Figure 3. rG4s in 5’UTR regulate eIF4A-dependent oncogene translation. eIF4A unwinds rG4 in the 5’-UTR of many key transcription factor and oncogene mRNAs for translation, thereby contributing to the T cell-acute lymphoblastic leukemia development [4].

Figure 4. rG4s in 5’UTR select uORF/mORF for translation. When 43S preinitiation complex (PIC) scans through unfolded rG4 sequence and unstructured 5’-UTR (e.g. rG4 unfolded by DHX36/9 helicases), the translation initiates at the main open reading frame (mORF). However, the PIC scanning can be slow down by rG4 structure in the 5’UTR (e.g. in the absence of rG4 helicases), increasing the likelihood of upstream open reading frame (uORF) translation. uORF translation causes 80S ribosomes stall and dissociation, preventing further downstream mORF translation [5].

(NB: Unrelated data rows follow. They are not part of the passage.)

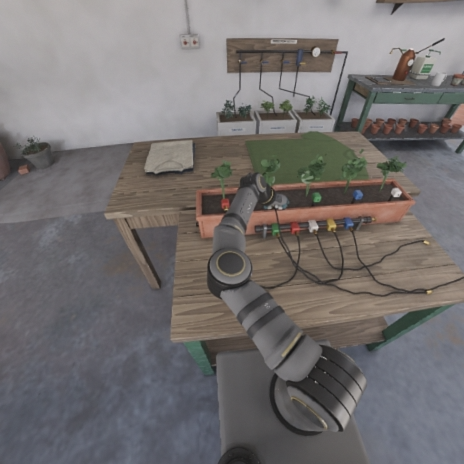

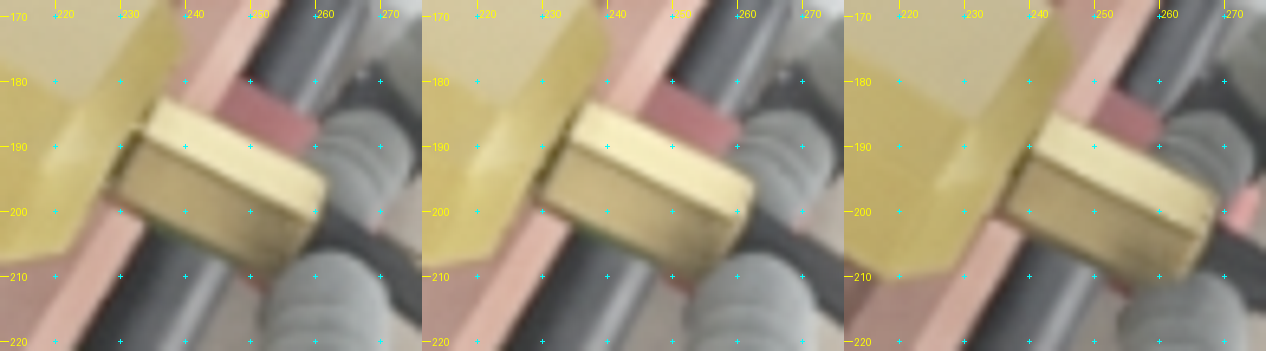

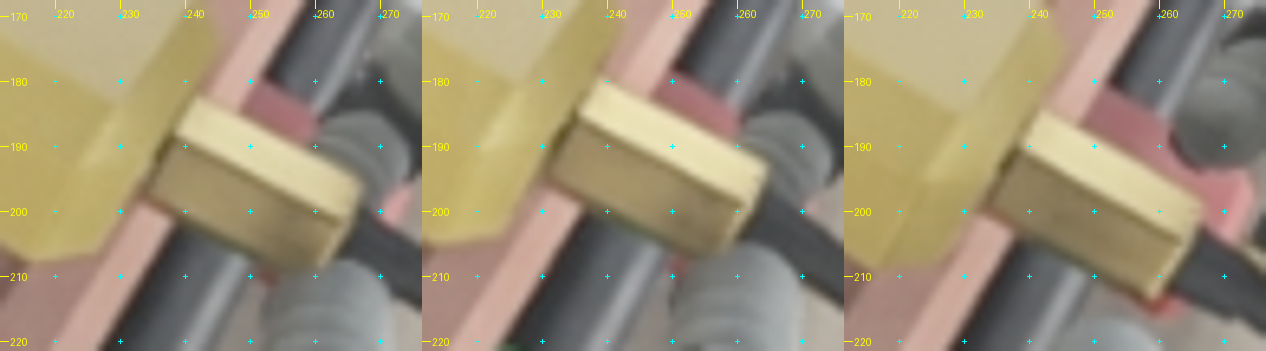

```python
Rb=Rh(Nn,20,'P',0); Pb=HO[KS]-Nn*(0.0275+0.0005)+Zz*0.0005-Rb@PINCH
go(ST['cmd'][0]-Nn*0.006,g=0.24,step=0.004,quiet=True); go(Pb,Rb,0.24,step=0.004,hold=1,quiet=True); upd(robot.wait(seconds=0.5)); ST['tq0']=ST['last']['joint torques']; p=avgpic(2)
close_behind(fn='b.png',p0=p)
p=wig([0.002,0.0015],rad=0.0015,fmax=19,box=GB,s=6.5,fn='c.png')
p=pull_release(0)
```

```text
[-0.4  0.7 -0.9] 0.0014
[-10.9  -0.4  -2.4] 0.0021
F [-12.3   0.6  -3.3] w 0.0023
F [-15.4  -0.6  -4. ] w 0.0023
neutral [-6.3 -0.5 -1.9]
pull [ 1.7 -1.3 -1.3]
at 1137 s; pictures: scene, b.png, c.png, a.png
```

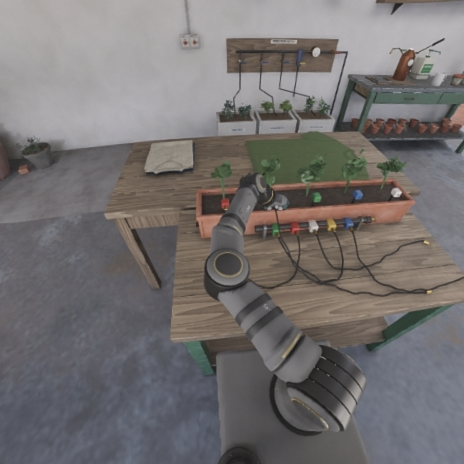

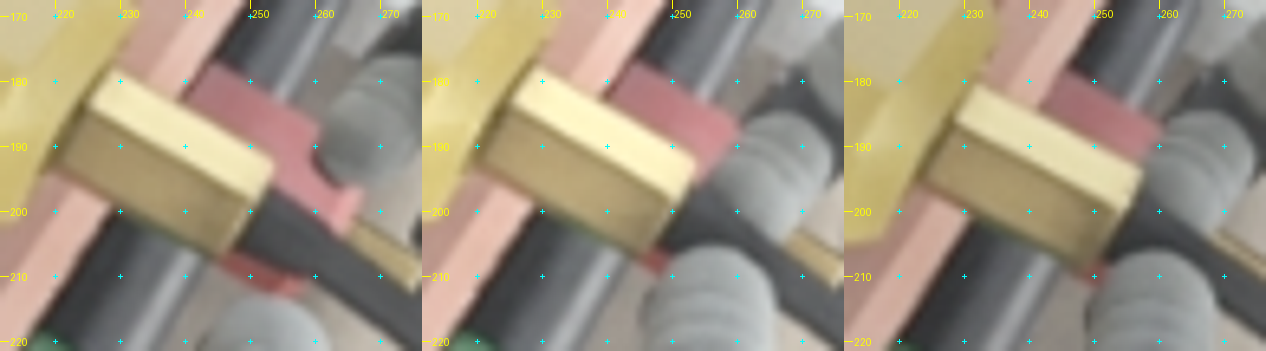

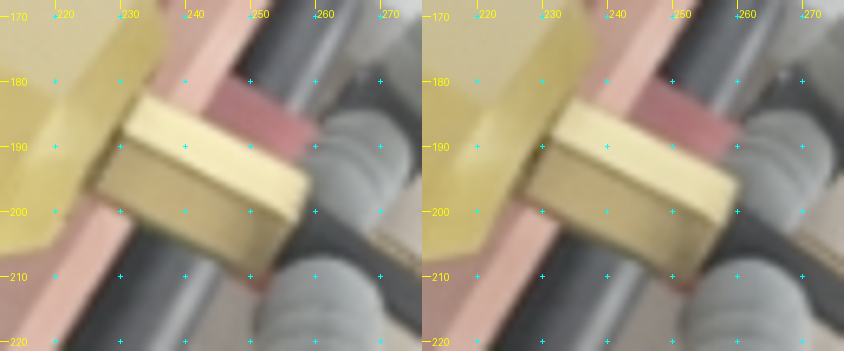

Figure 5. rG4s in 5’UTR act as internal ribosome entry site (IRES). rG4s in FGF2, α-Syn and VEGF mRNAs are proposed to stimulate translation as a part of an internal ribosome entry site (IRES) or an IRES-like element, by helping recruit the 40S ribosome [6].

Figure 6. rG4s in ORF regulate translation and immune invasion. EBNA1, an Epstein–Barr virus encoded protein, is finely tuned for its expression via rG4 in its ORF to down regulate protein translation: high enough for sustaining viral infection in the cells but not too high as presented viral antigen to illicit host immune response. Antisense oligonucleotides target and disrupt the rG4s, boosting EBNA1 synthesis, viral antigen presentation, and host immune response. Conversely, a small-molecule ligand (PDS) stabilizes the rG4s, reducing EBNA1 mRNA translation and antigen presentation [7].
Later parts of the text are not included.